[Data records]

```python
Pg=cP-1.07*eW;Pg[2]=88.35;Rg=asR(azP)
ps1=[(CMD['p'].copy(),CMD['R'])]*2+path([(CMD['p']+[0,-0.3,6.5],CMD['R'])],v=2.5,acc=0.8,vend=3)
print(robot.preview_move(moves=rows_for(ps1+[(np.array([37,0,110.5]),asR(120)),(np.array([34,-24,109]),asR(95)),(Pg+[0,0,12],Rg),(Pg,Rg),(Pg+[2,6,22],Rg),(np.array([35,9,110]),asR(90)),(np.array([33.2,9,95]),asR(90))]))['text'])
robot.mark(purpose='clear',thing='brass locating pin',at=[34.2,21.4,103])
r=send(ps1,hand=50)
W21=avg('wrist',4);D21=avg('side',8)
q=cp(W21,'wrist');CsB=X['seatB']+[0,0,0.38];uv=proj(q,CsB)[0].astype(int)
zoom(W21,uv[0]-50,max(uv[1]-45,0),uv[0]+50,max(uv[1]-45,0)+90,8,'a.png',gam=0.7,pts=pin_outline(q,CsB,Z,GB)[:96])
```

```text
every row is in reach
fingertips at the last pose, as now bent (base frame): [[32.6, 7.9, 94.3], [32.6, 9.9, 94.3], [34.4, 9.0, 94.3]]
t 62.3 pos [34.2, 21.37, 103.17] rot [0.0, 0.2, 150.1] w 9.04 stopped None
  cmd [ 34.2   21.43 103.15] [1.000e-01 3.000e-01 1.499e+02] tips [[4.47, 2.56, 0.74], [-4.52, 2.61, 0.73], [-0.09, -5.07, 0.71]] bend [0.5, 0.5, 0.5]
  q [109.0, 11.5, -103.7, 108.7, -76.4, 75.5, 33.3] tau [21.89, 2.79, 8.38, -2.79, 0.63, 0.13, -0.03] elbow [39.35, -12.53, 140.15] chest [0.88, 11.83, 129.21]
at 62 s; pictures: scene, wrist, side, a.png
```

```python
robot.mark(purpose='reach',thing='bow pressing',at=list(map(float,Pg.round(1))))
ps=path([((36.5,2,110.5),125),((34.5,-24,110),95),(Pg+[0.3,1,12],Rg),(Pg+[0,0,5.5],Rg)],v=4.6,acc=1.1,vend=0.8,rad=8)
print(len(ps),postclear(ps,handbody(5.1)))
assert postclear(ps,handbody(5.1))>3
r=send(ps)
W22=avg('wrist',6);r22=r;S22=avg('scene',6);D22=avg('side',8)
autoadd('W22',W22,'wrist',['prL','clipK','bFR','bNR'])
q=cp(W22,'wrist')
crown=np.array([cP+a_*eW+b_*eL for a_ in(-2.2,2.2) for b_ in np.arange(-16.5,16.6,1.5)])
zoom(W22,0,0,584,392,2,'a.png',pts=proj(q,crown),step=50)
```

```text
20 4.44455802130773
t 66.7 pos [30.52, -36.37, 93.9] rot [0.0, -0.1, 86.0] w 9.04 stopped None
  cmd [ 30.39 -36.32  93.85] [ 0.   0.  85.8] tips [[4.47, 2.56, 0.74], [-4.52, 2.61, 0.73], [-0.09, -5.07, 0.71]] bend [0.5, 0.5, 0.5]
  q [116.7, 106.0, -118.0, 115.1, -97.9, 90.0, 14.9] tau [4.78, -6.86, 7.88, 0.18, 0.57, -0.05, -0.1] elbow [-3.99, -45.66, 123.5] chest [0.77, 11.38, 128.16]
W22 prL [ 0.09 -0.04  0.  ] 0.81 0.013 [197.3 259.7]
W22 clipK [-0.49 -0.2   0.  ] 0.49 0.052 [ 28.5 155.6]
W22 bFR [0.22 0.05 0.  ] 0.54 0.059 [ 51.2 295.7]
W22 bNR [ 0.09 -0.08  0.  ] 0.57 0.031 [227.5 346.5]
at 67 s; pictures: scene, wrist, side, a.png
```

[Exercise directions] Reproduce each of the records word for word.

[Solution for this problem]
```python
Pg=cP-1.07*eW;Pg[2]=88.35;Rg=asR(azP)
ps1=[(CMD['p'].copy(),CMD['R'])]*2+path([(CMD['p']+[0,-0.3,6.5],CMD['R'])],v=2.5,acc=0.8,vend=3)
print(robot.preview_move(moves=rows_for(ps1+[(np.array([37,0,110.5]),asR(120)),(np.array([34,-24,109]),asR(95)),(Pg+[0,0,12],Rg),(Pg,Rg),(Pg+[2,6,22],Rg),(np.array([35,9,110]),asR(90)),(np.array([33.2,9,95]),asR(90))]))['text'])
robot.mark(purpose='clear',thing='brass locating pin',at=[34.2,21.4,103])
r=send(ps1,hand=50)
W21=avg('wrist',4);D21=avg('side',8)
q=cp(W21,'wrist');CsB=X['seatB']+[0,0,0.38];uv=proj(q,CsB)[0].astype(int)
zoom(W21,uv[0]-50,max(uv[1]-45,0),uv[0]+50,max(uv[1]-45,0)+90,8,'a.png',gam=0.7,pts=pin_outline(q,CsB,Z,GB)[:96])
```

```text
every row is in reach
fingertips at the last pose, as now bent (base frame): [[32.6, 7.9, 94.3], [32.6, 9.9, 94.3], [34.4, 9.0, 94.3]]
t 62.3 pos [34.2, 21.37, 103.17] rot [0.0, 0.2, 150.1] w 9.04 stopped None
  cmd [ 34.2   21.43 103.15] [1.000e-01 3.000e-01 1.499e+02] tips [[4.47, 2.56, 0.74], [-4.52, 2.61, 0.73], [-0.09, -5.07, 0.71]] bend [0.5, 0.5, 0.5]
  q [109.0, 11.5, -103.7, 108.7, -76.4, 75.5, 33.3] tau [21.89, 2.79, 8.38, -2.79, 0.63, 0.13, -0.03] elbow [39.35, -12.53, 140.15] chest [0.88, 11.83, 129.21]
at 62 s; pictures: scene, wrist, side, a.png
```

```python
robot.mark(purpose='reach',thing='bow pressing',at=list(map(float,Pg.round(1))))
ps=path([((36.5,2,110.5),125),((34.5,-24,110),95),(Pg+[0.3,1,12],Rg),(Pg+[0,0,5.5],Rg)],v=4.6,acc=1.1,vend=0.8,rad=8)
print(len(ps),postclear(ps,handbody(5.1)))
assert postclear(ps,handbody(5.1))>3
r=send(ps)
W22=avg('wrist',6);r22=r;S22=avg('scene',6);D22=avg('side',8)
autoadd('W22',W22,'wrist',['prL','clipK','bFR','bNR'])
q=cp(W22,'wrist')
crown=np.array([cP+a_*eW+b_*eL for a_ in(-2.2,2.2) for b_ in np.arange(-16.5,16.6,1.5)])
zoom(W22,0,0,584,392,2,'a.png',pts=proj(q,crown),step=50)
```

```text
20 4.44455802130773
t 66.7 pos [30.52, -36.37, 93.9] rot [0.0, -0.1, 86.0] w 9.04 stopped None
  cmd [ 30.39 -36.32  93.85] [ 0.   0.  85.8] tips [[4.47, 2.56, 0.74], [-4.52, 2.61, 0.73], [-0.09, -5.07, 0.71]] bend [0.5, 0.5, 0.5]
  q [116.7, 106.0, -118.0, 115.1, -97.9, 90.0, 14.9] tau [4.78, -6.86, 7.88, 0.18, 0.57, -0.05, -0.1] elbow [-3.99, -45.66, 123.5] chest [0.77, 11.38, 128.16]
W22 prL [ 0.09 -0.04  0.  ] 0.81 0.013 [197.3 259.7]
W22 clipK [-0.49 -0.2   0.  ] 0.49 0.052 [ 28.5 155.6]
W22 bFR [0.22 0.05 0.  ] 0.54 0.059 [ 51.2 295.7]
W22 bNR [ 0.09 -0.08  0.  ] 0.57 0.031 [227.5 346.5]
at 67 s; pictures: scene, wrist, side, a.png
```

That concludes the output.